By Marty Mulrooney
Beyond a Steel Sky is the long-awaited and much-anticipated sequel to Revolution Software’s critically acclaimed 1994 science fiction adventure game Beneath a Steel Sky. Set 10 years after the events of the first game, players must once again take control of protagonist Robert Foster as he investigates a sinister plot inside the sprawling metropolis of Union City.
The original Beneath a Steel Sky has become something of a cult classic since its original release in the early ’90s. Easy (and free) to play on PC even today thanks to the tireless efforts of the ScummVM team (it has just been made available on Steam) and remastered by Revolution for iOS in 2009, its longevity has been truly impressive.
Yet it’s easy to see why it has endured; unmistakably British (even if it is supposed to be set in Australia), with a memorable cyberpunk narrative and distinctive artwork from Dave Gibbons of Watchmen fame, Beneath a Steel Sky pioneered Revolution’s trademark mix of serious storytelling with humorous undertones – which came to full fruition when the first Broken Sword game was released to critical acclaim in 1996.
Beyond a Steel Sky is fully aware of this legacy and – for the most part – successfully walks the fine line between fan service and doing its own thing; something that Broken Sword 5 admittedly struggled with at times (no doubt a result of its crowdfunding origins; it still turned out great). Newcomers are made to feel more than welcome from the opening cutscene, a gorgeously animated comic book with Dave Gibbons’ fingerprints all over it that harks back to the iconic opening of Beneath a Steel Sky.
Since leaving Union City at the end of the first game, Robert Foster has fully re-embraced life in the Gap, a vast desert wasteland that serves as the Australian outback of the future. Yet the past has a terrible habit of catching up with you. Following a concise recap of Robert’s previous adventure liberating the totalitarian dystopia, disaster strikes. One day while fishing, a mysterious four-legged, dog-like vehicle emerges from the water and kidnaps a local boy. Robert eventually tracks the vehicle across the Gap to Union City, which appears to have become a utopia in the decade since he left.
However, before witnessing this futuristic paradise first-hand, Robert must find a way inside Union City’s towering exterior walls. The opening section takes place outside a vehicle-only entrance, and the only vehicle available has a drained power cell. It’s the perfect opportunity to learn the basics by chatting to a variety of quirky characters – both human and robotic – while solving the game’s introductory puzzles.
The inventory system is beautifully streamlined, with Foster only able to use certain items with certain hotspots. However, this doesn’t make the difficulty too easy; a number of incorrect inventory item interactions are allowed for each hotspot, prompting a series of humorous responses from Foster. There is a also a hacking tool introduced early on that allows Foster to manipulate robots and devices connected to the MINOS network (the successor to the first game’s LINC network), which is where the real brain power is required.
With the help of a young hacker, Foster is able to assume the identity of a dead man found on the outskirts of the city called Graham Grundy – a lengthy puzzle involving a citizen ID ‘U-Chip’ implanted in the palm of his hand.

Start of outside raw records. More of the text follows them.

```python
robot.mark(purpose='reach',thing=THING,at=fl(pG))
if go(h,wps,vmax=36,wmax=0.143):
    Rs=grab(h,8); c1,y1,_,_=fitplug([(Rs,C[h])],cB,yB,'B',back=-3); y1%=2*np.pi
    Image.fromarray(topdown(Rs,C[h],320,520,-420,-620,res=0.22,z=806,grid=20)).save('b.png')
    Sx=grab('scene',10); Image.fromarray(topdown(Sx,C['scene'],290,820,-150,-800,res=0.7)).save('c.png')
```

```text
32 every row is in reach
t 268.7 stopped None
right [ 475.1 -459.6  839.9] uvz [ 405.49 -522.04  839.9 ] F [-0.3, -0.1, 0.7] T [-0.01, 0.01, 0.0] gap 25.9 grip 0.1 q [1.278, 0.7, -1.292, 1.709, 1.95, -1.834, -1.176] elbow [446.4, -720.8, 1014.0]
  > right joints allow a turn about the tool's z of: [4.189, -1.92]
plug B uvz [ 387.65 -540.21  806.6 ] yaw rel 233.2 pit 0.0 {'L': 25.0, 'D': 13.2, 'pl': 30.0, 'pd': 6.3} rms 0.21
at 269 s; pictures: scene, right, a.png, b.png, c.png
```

With this new identity, Foster can interact with MINOS – which is embedded in everything – and is considered a citizen of Union City. However, he still can’t enter through the vehicle-only entrance… which is where the hacker tool comes in.
The hacker tool is an inventive core gameplay mechanic that takes full advantage of the sequel’s switch to 3D. Activating it picks up any hackable device within range, and Foster will often need to stand in the right place at the right time to hack several devices at once. Doing so takes the player to a screen that allows certain functions (for example, permission to extend a bridge) to be manipulated by swapping specific command modules.
It soon proves to be an inspired addition to what is fundamentally a very old-school adventure game, managing to keep things feeling fresh while only becoming a minor frustration later on. The controls (I played using an Xbox controller) are very user friendly and exploring each environment while puzzle solving is a joy. Building on the original game’s ‘Virtual Theatre’ concept, NPCs will often walk around doing their own thing. It’s great for immersion, only becoming a problem when someone continually walks into you during a conversation.
Once inside Union City, Dave Gibbons’ art direction really beings to shine. Built using Unreal Engine 4, the toon-shaded visuals genuinely make Beyond a Steel Sky look like a comic book brought to life. It’s by no means cutting-edge in terms of graphics, but there are certain moments – such as when Foster first enters the city in a glass ‘monopod’ – that are incredibly visually striking. Later, while exploring the city’s upper levels, the towering skyline continues to impress. Everything looks shiny and new and the citizens seem happy; but beneath the façade, there’s a true darkness at the heart of Union City.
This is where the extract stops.